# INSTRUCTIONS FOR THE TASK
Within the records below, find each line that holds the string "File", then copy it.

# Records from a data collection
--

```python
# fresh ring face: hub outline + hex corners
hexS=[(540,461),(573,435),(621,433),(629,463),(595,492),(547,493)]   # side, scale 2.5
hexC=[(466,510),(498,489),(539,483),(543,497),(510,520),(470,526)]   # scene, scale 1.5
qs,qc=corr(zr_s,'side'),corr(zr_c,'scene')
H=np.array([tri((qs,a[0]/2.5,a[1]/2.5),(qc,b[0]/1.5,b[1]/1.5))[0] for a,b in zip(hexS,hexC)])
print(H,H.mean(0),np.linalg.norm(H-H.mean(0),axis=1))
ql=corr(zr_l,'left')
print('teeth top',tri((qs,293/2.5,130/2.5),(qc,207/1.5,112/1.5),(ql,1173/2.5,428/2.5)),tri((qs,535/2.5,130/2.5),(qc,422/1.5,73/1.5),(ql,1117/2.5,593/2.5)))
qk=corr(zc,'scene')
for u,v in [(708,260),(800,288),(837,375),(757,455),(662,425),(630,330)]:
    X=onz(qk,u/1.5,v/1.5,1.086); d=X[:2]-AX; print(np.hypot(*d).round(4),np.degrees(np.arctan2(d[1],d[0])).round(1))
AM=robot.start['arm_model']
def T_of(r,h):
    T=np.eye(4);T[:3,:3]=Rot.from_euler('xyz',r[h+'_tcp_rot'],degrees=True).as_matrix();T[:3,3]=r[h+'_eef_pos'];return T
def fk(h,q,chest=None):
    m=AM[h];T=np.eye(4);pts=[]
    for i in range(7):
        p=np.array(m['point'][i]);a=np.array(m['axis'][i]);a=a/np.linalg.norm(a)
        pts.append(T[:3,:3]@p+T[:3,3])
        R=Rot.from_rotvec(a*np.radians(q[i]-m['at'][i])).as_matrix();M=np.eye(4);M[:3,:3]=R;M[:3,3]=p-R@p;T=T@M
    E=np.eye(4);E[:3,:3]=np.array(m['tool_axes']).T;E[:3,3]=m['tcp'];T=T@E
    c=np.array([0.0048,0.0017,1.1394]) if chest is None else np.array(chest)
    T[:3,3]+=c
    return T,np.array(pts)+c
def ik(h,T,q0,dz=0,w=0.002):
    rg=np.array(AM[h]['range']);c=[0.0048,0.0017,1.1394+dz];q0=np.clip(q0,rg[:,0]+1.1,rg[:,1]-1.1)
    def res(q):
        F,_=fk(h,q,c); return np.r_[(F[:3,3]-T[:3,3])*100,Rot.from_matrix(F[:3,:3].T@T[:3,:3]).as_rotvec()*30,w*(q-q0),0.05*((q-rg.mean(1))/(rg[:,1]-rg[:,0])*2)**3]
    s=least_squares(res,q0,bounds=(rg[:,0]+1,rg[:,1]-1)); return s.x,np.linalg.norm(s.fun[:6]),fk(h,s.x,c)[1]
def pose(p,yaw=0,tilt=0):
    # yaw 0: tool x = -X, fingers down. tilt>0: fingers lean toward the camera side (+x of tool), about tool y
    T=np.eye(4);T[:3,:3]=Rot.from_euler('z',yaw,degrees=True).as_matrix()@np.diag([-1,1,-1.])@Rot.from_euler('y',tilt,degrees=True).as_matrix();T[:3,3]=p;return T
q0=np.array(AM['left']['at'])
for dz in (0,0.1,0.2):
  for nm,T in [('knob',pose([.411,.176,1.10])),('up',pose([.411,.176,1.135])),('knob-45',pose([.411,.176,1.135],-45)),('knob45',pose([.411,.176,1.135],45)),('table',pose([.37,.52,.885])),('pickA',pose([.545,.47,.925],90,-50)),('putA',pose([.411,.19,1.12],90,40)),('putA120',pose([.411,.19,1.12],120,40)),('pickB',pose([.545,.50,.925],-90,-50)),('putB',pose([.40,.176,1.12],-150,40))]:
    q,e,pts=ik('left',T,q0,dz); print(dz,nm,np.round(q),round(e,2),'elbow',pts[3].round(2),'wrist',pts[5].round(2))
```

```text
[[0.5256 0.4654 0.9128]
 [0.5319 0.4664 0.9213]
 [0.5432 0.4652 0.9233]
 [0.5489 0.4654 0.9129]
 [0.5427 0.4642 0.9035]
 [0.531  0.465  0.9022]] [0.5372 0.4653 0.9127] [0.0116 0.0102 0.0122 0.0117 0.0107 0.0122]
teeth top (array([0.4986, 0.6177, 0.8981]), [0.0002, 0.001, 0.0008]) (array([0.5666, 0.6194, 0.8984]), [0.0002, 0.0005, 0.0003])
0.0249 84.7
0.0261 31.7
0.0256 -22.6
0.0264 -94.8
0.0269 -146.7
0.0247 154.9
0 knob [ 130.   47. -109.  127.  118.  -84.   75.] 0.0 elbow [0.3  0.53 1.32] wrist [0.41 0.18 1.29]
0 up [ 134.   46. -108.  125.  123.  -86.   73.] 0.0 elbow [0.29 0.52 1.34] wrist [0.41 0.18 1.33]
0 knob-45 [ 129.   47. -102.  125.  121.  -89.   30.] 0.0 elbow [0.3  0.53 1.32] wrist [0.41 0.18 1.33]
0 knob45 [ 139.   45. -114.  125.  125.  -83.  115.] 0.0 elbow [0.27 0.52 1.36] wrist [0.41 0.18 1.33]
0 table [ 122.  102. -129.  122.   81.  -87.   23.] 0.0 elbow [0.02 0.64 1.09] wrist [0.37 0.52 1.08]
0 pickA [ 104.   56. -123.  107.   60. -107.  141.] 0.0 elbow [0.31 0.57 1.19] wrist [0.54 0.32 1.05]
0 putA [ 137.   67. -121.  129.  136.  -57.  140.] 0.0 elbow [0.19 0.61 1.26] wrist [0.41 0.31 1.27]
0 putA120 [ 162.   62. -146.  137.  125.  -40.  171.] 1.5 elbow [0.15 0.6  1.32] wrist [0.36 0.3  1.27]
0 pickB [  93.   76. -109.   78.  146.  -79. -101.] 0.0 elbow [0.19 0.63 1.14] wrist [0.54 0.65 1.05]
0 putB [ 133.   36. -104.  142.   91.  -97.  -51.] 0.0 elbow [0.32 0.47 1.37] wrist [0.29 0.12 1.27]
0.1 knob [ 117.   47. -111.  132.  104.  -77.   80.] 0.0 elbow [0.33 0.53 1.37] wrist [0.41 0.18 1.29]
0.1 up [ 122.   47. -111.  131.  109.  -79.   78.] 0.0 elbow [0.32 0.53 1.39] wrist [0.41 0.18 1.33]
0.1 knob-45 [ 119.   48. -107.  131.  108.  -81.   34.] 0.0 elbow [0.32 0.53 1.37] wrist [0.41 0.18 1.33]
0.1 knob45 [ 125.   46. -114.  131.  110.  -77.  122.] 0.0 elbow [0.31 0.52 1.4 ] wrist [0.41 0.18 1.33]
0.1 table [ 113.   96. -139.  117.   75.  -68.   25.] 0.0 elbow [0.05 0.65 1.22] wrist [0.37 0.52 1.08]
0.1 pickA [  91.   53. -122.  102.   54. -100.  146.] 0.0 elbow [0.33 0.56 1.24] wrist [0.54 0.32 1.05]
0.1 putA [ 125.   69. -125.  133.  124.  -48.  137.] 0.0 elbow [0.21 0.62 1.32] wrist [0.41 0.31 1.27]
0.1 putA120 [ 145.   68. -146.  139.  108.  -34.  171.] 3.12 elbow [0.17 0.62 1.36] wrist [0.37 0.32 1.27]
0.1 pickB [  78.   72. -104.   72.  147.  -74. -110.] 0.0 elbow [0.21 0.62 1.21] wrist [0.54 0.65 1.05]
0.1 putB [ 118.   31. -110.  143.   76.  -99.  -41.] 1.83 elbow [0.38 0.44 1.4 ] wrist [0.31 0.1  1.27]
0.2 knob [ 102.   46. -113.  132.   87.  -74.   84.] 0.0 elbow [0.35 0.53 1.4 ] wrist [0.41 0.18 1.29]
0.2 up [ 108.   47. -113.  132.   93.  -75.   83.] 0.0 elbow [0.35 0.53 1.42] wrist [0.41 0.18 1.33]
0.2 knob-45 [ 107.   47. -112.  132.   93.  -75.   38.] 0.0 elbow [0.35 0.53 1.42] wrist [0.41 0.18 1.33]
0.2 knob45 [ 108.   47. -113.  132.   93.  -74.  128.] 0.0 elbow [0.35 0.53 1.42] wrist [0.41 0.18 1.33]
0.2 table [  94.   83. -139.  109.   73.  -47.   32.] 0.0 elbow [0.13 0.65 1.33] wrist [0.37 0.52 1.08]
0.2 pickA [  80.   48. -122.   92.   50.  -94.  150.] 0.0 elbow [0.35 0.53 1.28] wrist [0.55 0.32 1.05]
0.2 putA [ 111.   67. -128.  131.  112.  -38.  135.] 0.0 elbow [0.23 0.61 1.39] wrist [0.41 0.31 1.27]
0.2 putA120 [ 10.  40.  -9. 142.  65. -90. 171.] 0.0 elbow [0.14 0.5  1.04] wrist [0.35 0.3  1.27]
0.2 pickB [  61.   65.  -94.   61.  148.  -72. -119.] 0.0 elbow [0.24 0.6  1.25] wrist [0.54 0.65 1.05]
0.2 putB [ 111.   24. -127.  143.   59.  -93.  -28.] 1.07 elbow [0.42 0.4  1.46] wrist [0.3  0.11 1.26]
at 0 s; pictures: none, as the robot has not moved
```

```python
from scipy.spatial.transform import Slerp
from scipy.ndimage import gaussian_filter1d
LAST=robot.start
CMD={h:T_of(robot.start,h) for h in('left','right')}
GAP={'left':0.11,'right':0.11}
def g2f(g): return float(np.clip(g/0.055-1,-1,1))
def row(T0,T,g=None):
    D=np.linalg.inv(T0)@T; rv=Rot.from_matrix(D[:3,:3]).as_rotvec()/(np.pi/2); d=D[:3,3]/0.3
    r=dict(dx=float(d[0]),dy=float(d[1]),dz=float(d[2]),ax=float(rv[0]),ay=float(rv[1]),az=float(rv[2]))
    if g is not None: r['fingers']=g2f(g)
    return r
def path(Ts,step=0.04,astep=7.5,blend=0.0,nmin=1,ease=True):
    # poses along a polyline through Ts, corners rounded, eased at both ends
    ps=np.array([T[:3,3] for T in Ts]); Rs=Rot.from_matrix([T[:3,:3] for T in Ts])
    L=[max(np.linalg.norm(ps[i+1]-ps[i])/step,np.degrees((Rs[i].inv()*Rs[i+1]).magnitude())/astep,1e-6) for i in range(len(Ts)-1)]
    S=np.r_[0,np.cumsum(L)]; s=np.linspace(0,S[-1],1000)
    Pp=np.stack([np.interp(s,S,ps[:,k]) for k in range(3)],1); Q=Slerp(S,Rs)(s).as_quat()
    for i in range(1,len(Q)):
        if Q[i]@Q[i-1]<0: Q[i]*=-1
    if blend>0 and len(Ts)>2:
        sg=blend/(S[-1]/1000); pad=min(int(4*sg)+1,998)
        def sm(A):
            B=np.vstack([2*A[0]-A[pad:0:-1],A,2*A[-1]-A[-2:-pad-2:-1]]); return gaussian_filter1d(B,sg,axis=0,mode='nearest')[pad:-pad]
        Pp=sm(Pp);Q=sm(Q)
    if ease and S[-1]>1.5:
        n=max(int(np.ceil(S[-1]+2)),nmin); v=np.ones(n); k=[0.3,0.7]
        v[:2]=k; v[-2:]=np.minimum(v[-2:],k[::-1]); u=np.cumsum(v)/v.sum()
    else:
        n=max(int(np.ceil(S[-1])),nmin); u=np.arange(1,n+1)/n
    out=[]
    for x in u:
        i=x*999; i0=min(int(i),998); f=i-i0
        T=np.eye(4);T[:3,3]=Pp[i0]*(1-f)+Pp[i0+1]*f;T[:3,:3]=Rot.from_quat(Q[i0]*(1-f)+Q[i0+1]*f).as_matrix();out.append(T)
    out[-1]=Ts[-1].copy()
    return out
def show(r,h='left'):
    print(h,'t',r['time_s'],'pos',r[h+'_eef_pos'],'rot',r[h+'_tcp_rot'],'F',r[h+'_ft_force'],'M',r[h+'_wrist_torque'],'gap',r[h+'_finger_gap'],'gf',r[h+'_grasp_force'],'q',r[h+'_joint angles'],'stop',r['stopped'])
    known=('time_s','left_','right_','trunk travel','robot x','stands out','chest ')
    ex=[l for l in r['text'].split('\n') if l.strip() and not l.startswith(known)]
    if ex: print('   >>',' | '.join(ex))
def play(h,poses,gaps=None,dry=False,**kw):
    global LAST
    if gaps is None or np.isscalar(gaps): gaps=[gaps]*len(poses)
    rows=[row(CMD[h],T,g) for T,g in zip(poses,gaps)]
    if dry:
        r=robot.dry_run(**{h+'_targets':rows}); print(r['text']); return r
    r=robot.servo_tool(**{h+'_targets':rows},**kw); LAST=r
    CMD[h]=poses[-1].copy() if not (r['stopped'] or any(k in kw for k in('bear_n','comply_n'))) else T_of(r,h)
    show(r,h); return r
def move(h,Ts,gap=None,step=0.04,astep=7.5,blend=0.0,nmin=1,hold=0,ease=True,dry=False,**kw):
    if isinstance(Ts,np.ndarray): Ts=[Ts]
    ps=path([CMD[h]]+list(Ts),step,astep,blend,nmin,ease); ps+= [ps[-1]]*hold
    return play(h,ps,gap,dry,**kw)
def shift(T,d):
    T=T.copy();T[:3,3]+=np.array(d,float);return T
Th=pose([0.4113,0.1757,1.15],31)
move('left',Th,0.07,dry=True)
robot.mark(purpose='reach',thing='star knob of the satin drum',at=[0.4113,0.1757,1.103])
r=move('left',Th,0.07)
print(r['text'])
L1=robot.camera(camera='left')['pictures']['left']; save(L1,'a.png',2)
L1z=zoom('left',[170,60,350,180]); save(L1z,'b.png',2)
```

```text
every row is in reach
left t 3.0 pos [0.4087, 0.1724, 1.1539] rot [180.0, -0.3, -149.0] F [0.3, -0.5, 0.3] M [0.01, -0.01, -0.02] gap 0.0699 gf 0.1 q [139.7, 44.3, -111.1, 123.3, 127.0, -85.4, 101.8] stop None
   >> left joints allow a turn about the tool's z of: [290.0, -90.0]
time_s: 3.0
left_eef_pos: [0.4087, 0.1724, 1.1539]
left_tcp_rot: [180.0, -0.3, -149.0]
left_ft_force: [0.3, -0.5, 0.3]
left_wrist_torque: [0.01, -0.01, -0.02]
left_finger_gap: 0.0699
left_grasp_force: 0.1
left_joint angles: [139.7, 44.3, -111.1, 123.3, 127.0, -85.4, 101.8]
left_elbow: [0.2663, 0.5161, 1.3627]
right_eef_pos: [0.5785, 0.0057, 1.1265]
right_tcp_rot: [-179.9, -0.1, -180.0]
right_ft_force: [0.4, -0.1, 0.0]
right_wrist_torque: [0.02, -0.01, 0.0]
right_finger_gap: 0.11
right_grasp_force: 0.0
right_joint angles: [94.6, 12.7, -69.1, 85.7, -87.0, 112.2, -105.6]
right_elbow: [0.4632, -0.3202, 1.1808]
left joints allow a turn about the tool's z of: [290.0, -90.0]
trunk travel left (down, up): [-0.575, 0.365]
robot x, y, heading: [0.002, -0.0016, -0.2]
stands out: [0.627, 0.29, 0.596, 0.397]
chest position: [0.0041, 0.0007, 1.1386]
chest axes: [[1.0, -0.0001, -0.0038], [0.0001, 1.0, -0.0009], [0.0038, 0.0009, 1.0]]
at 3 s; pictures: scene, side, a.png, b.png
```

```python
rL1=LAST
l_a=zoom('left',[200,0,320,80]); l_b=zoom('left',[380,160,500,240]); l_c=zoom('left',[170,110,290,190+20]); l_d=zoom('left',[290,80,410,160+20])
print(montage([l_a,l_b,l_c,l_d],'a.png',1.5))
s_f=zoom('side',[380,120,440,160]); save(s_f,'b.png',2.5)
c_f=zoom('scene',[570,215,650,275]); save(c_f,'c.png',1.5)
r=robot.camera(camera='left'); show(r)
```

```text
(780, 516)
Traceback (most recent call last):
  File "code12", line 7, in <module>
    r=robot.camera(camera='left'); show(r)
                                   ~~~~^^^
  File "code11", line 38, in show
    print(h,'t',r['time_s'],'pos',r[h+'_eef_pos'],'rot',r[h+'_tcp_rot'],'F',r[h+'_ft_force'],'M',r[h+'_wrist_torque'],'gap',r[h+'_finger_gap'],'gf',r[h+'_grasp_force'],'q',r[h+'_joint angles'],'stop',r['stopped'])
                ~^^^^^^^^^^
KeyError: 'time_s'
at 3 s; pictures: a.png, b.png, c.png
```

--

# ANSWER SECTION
  File "code12", line 7, in <module>
  File "code11", line 38, in show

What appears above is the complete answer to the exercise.